3. The Respondents are Nedbank Limited, ABSA Bank Limited, IEMAS Financial Services, Truworths Limited and Edcon (Pty) Limited (hereinafter referred to as “the Respondents”).

4. At the hearing of the matter there was no appearance by any of the Respondents or any representative on their behalf.

APPEAL

5. The Appellant brought an appeal in terms of Section 148(1) of the Act, against a decision of a single member.

6. The appeal was heard on 25 August 2014 by a full panel of the Tribunal.

JURISDICTION

7. The Tribunal has jurisdiction to hear this matter in terms of Section 148 of the Act in that a party may appeal a decision by a single member to a full panel of the Tribunal.

BACKGROUND

8. On 21 November 2013, the Appellant applied to the Tribunal for a debt re-arrangement agreement to be confirmed as an order of the Tribunal in terms of Section 138 of the Act, under case number NCT/12010/2013/138(1)(P).

9. On 29 April 2014, the debt re-arrangement agreement application was considered by a single member, Professor Dumisa, who then refused to grant the application.  Professor Dumisa stated the following reasons for the basis of the refusal:-

The balance as at the date of Acceptance for IEMAS Account No. 3767008 on the draft consent order signed by the applicant, does not correspond with the workings consented to by the credit provider.

It is not clear how Nedbank has arrived at the final repayment figure of R4104.59 based on the interest rate of 8.50% per annum.  This amount is excessive on the outstanding debt of R1770.25.”

10. According to the appeal that was filed by the Appellant, the grounds for appeal were that the refusal was based on the IEMAS account not corresponding with the acceptance letter and yet a letter of complete filing was received.  Furthermore, the Appellent states that the Tribunal member makes reference to a Nedbank final instalment of R4 104.59, however there is no such installment on the draft consent order that was filed with the Tribunal.

THE HEARING

11. Mr De Lange, in his submission, indicated to the Tribunal that he was not sure how the Tribunal Member arrived at the amount of R4104.59 for Nedbank as this amount is not reflected on the draft consent order, nor is it reflected on the acceptance letter from Nedbank.

12. Mr De Lange submitted that the balance for IEMAS, as submitted on the second draft consent order that was filed with the Tribunal, does contain the correct amount as per the acceptance letter of the credit provider.

13. Mr De Lange finally submitted that they had received a notice of complete filing from the Registrar and therefore could accept that the application submitted was complete and correct.

CONSIDERATION OF THE EVIDENCE

14. The Tribunal takes note of the submission that a notice of complete filing was issued by the Registrar.  However, such a notice does not bind the Tribunal in its adjudication of a matter and the final decision that is reached.  A notice of complete filing is an administrative function performed by the Registrar’s office which only considers the formal filing requirements as set down in Table 2 of the Rules of the Tribunal[1].  The Tribunal, in reaching a decision in a matter, considers all the relevant procedural and substantive legal issues at that point.

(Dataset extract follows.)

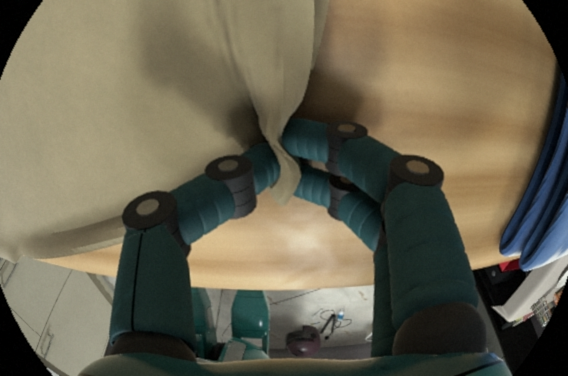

15. The Tribunal considered the acceptance letter from Nedbank and compared it to the second draft consent order that was filed. The Tribunal cannot find any errors in this regard. The Tribunal is not certain how Professor Dumisa arrived at an amount of R4104.59 as this amount is not reflected anywhere in the documents. It appears to the Tribunal that Professor Dumisa may have used the monthly payments and the interest rate indicated on the acceptance letter from Nedbank to calculate the total amount the consumer would pay on the loan. Professor Dumisa therefore appears to be questioning whether the Agreement on the Nedbank loan would not contravene the in duplum rule as reflected in Section 103(5) of the Act.

16. Section 103(5) of the Act states the following –

Despite any provision of the common law or a credit agreement to the contrary, the amounts contemplated in section 101(1)(b) to (g) that accrue during the time that a consumer is in default under the credit agreement may not, in aggregate, exceed the unpaid balance of the principal debt under that credit agreement as at the time that the default occurs.’

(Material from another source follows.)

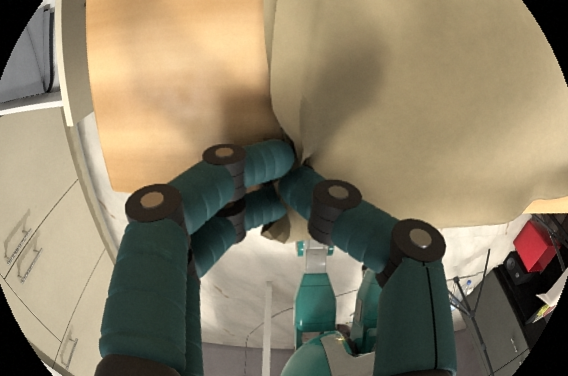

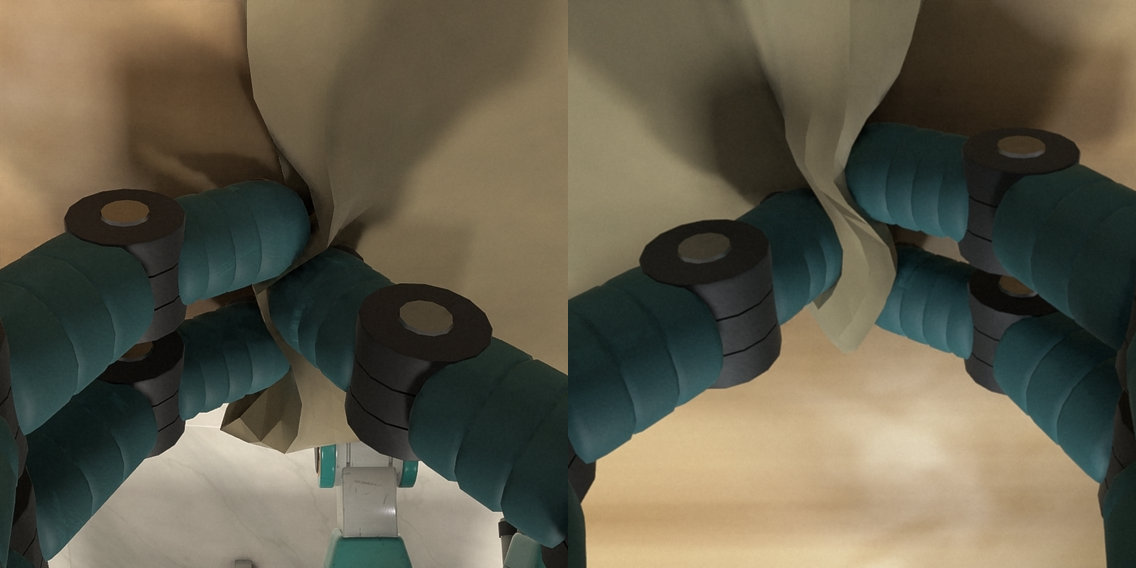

17. The Tribunal did not hear any argument from any parties regarding Section 103(5) and no submissions were made in this regard on the Appeal application. The Tribunal is further not aware of any case law specifically dealing with the applicability of Section 103(5) to debt re-arrangement agreements. The Tribunal will therefore confine itself to noting that Section 103(5) contains numerous references to the word “default”. According to the section, the amounts that accrue during the time that a consumer is in default may not exceed the unpaid balance of the principle debt. In the context of a debt re-arrangement agreement being made an order of the Tribunal in terms of Section 86(8) of the Act, the consumer has reached an agreement with the credit provider regarding the payment of the debt. The consumer is therefore not in default while paying the debt in accordance with the agreement and order of the Tribunal. Section 103(5) would therefore not appear to find application in an instance of this nature.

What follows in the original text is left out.